In recent years, under the presidency of Heidar Aliev’s son Ilham, Leyla and her colleagues were increasingly targeted by the authorities. They were called strident, aggressive and difficult. And they were.

In the past year, the situation in Azerbaijan has deteriorated rapidly. The old nomenklatura mindset is back in full force. The list of political prisoners Leyla Yunus compiled—now including her and Arif—has 98 names on it. Most of them are secular pro-Western activists. In April, Leyla and Arif Yunus were detained at the airport as they were about to board an international flight. They were hit with all sorts of ludicrous charges, most notably–and with the scariest echo of Soviet times– espionage on behalf of the enemy, the Armenians.
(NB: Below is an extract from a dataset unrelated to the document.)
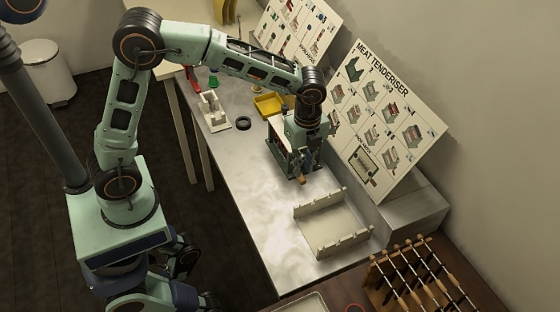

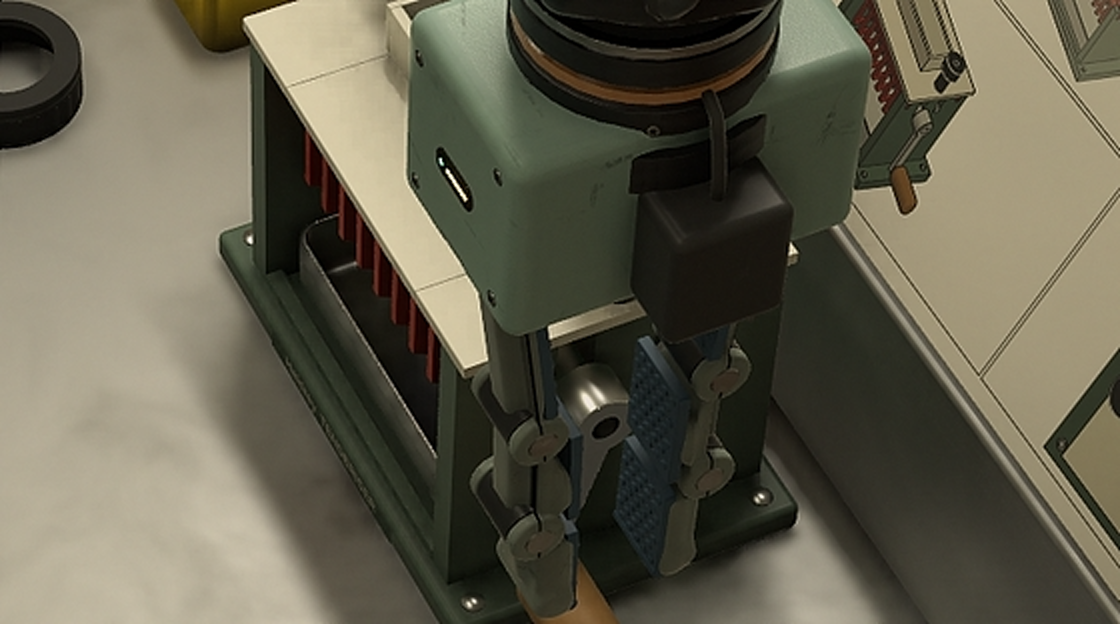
In prison, Leyla Yunus, who has diabetes and other health problems, has been subjected to verbal and physical abuse. Arif Yunus, who has a heart condition, has been kept in complete isolation in the cells of the national security committee, the heir to the KGB.
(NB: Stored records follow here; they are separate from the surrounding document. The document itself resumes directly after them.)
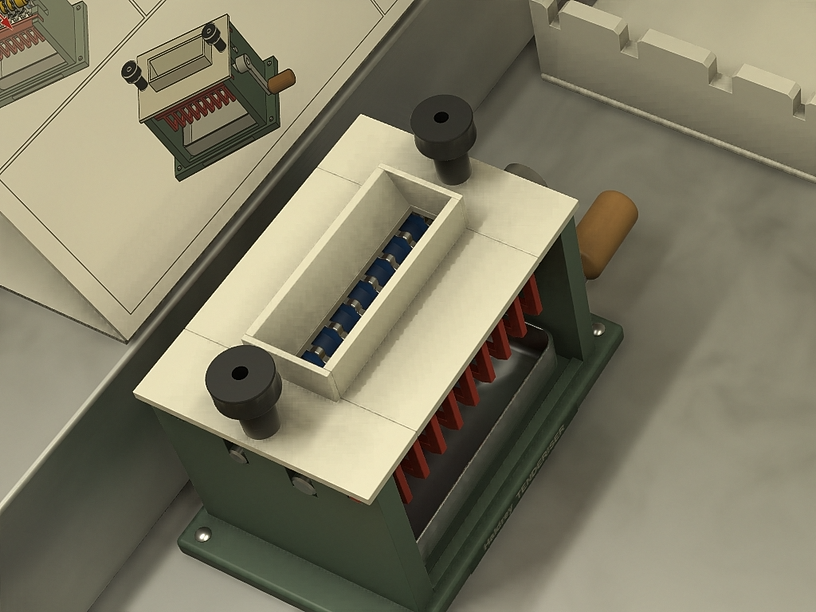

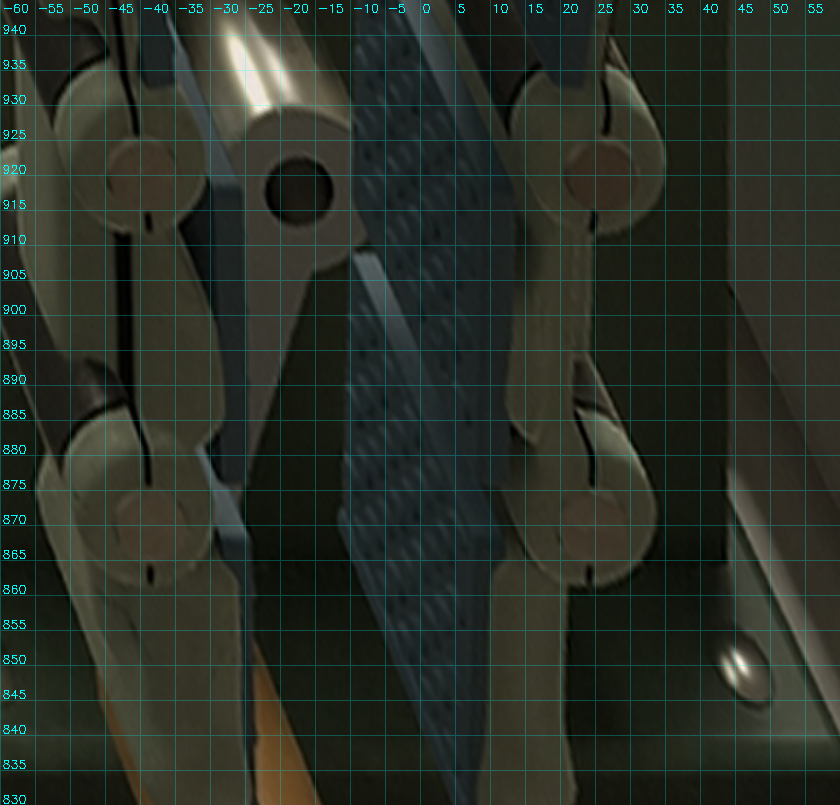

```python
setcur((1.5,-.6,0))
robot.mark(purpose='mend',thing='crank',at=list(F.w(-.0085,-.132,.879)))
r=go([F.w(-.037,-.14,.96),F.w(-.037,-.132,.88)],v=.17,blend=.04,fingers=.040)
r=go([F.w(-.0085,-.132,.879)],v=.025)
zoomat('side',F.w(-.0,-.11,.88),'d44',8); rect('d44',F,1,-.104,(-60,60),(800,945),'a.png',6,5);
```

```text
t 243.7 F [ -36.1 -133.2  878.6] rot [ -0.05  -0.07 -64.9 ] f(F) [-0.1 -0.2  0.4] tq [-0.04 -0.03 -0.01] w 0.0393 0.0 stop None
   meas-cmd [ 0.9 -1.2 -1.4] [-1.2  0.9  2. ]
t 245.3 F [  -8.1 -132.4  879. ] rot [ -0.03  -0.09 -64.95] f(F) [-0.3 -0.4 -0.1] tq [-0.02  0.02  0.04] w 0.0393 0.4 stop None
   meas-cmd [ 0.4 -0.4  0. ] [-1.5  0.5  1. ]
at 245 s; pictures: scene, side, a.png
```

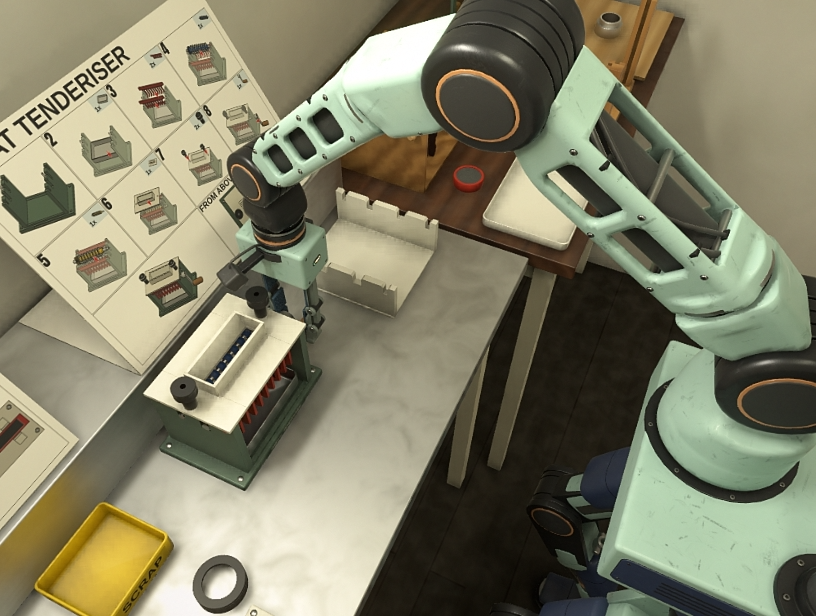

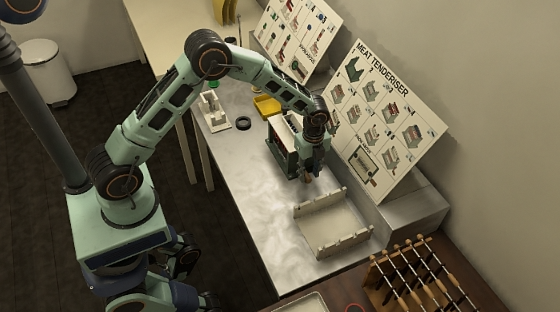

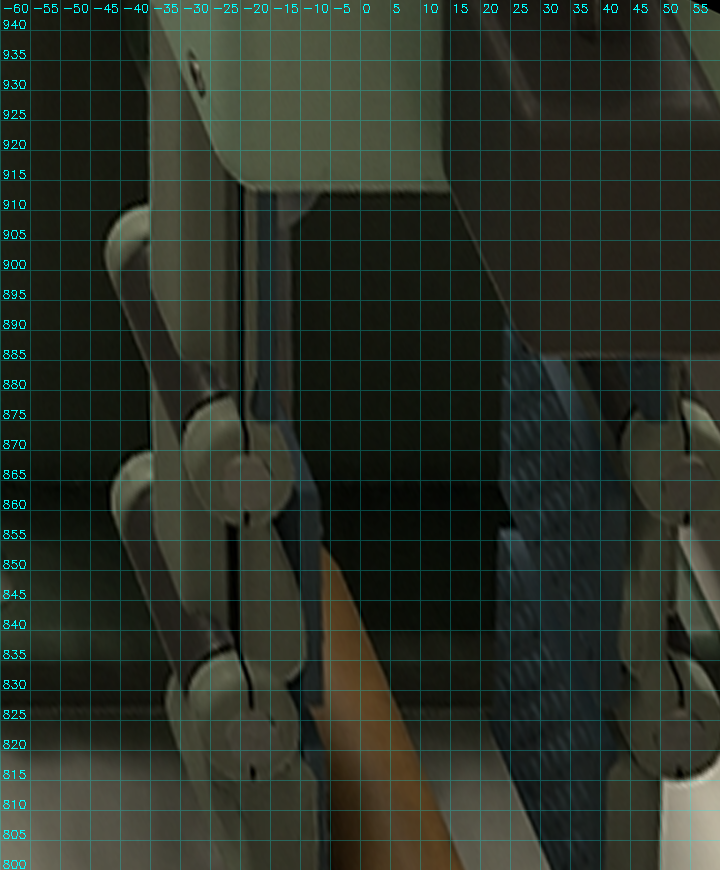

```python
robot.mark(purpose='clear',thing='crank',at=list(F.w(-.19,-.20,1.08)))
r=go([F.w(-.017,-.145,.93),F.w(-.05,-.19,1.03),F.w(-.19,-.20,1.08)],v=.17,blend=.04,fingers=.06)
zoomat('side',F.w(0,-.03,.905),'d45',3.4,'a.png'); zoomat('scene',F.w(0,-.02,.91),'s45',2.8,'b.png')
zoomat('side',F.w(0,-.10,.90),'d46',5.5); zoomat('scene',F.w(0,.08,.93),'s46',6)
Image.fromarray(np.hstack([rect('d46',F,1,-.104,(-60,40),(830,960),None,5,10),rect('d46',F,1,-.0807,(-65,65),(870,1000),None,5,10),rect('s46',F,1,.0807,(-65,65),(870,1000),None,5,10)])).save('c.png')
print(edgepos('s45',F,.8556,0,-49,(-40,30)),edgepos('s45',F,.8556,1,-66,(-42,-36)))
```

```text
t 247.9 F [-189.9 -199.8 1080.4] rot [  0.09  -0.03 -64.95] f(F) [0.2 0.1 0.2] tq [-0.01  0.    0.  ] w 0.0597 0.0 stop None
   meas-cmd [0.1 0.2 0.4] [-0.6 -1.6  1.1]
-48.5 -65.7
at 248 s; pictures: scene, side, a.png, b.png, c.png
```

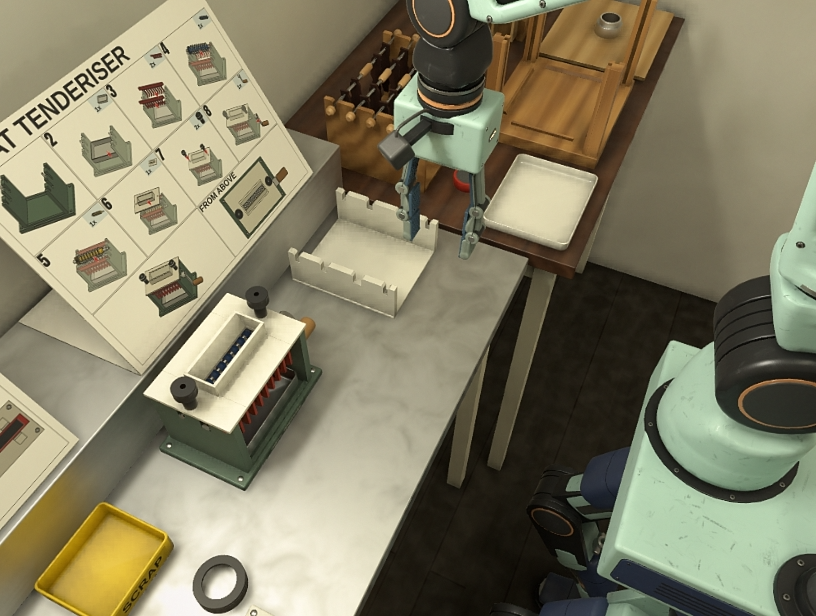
For her commitment to European values and human rights, Leyla Yunus was nominated for the 2014 Sakharov Prize in the European Parliament. Her condition and her heroism were recognized by four heirs of Sakharov: three dissidents who had worked with Sakharov, Sergei Kovalyov, Lyudmila Alexeeva and Svetlana Gannushkina and by Oleg Orlov, the head of Memorial.
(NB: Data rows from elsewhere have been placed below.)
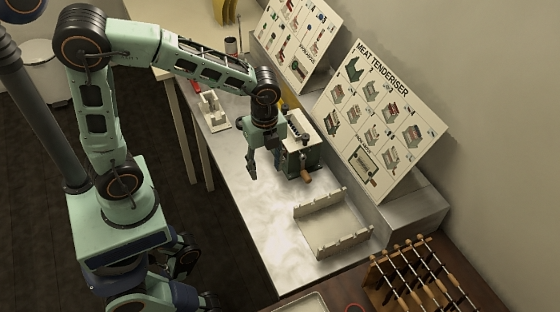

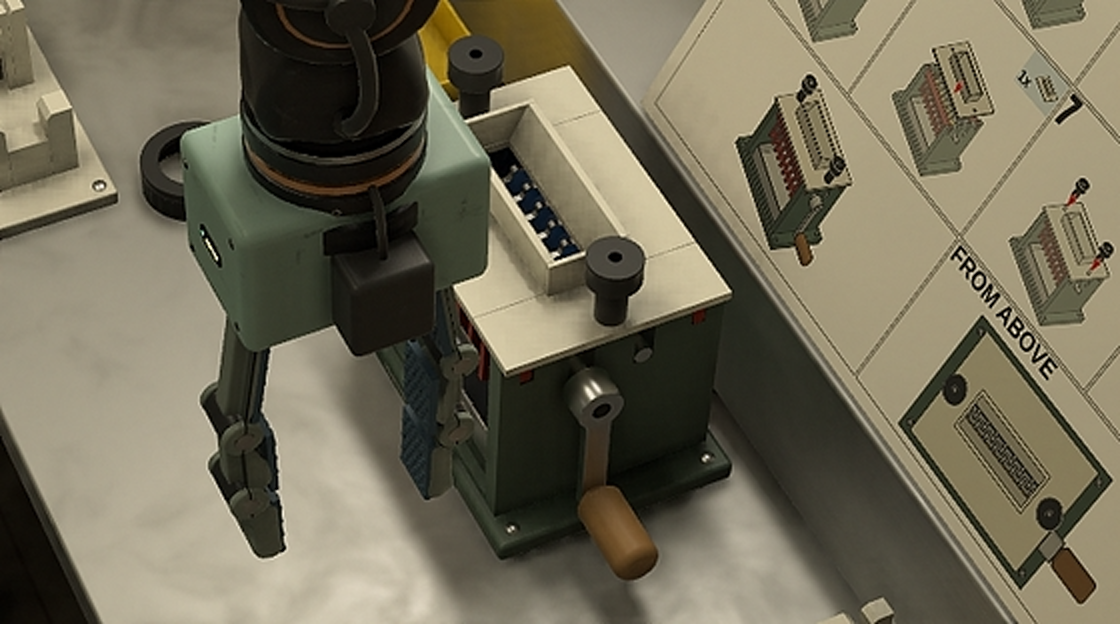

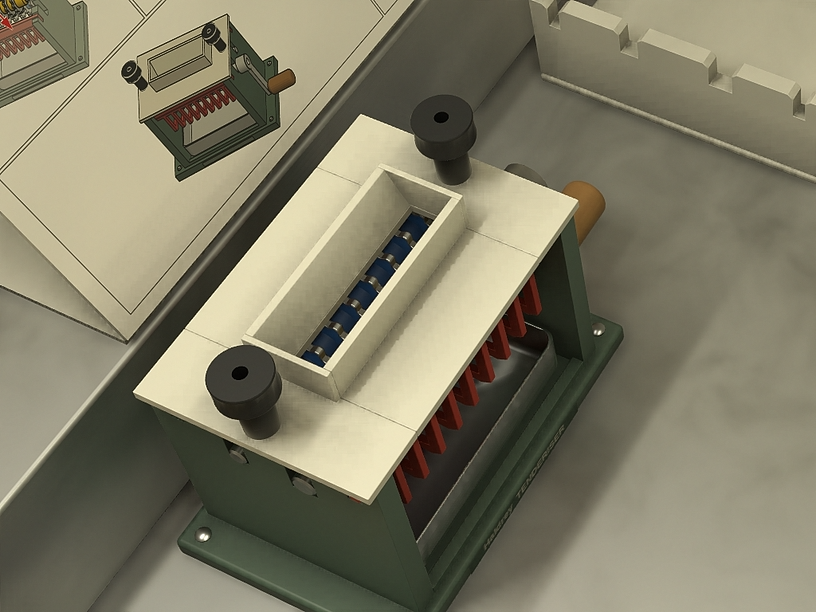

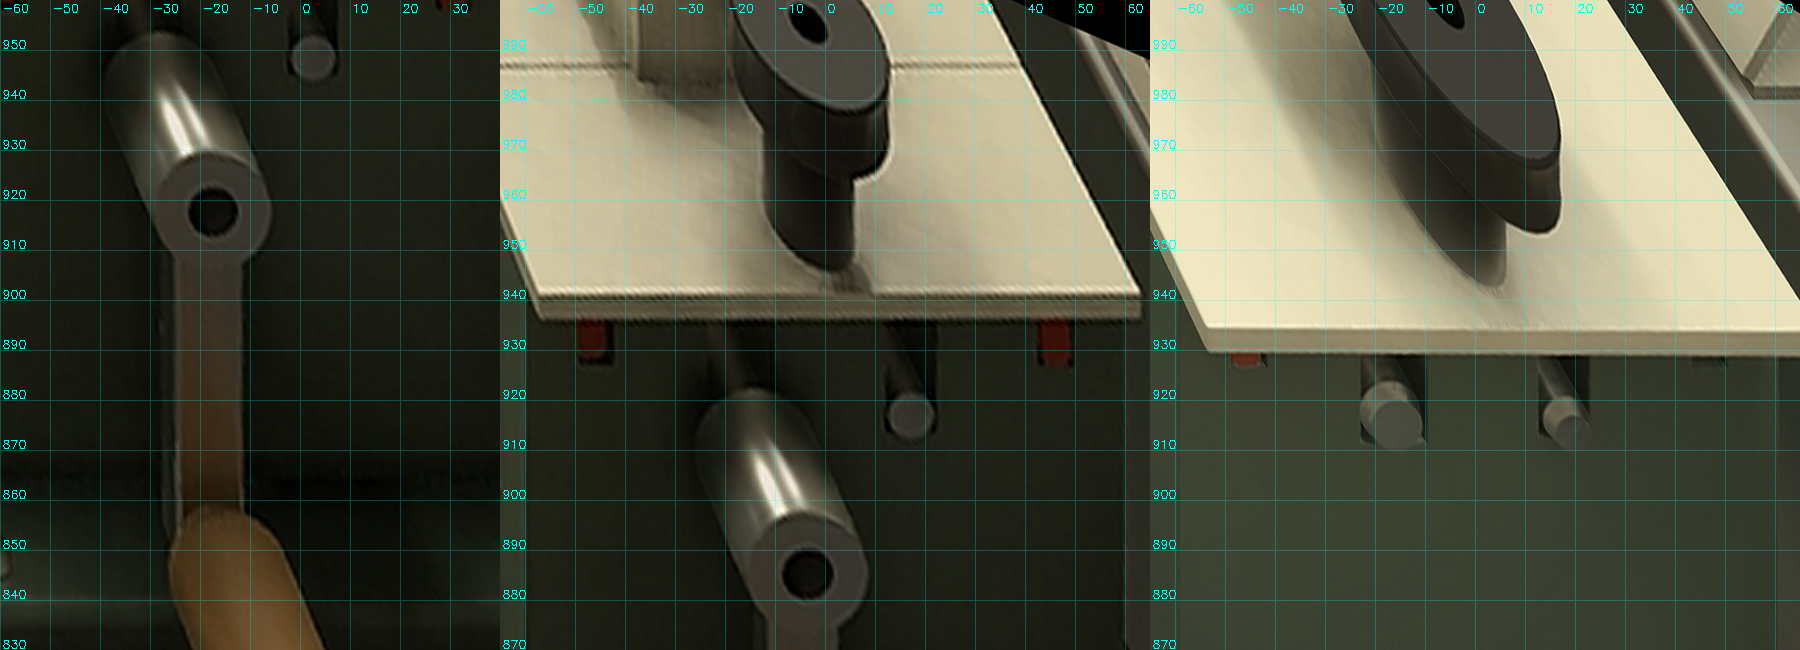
In the same week, the Russian Ministry of Justice applied to have Memorial–Russia’s strongest human-rights organization and the winner of the 2009 Sakharov Prize–shut down.

In 1989 and 1990, these people had a vision, even as they recognized with the same clarity all the dangers that lay ahead, the narrow path that needed to be trod between different forces, if the former Soviet republics were to achieve European-style democracy.

Now, unfortunately, 25 years later, in both Russia and Azerbaijan some of the worst fears are coming to pass. That increases our responsibility to support people like Leyla Yunus and Memorial, as they are punished for having that vision.

*Thomas de Waal is author of “Black Garden, Armenia and Azerbaijan Through Peace and War” and “The Caucasus: An Introduction.” He is a Senior Associate at the Carnegie Endowment for International Peace in Washington DC.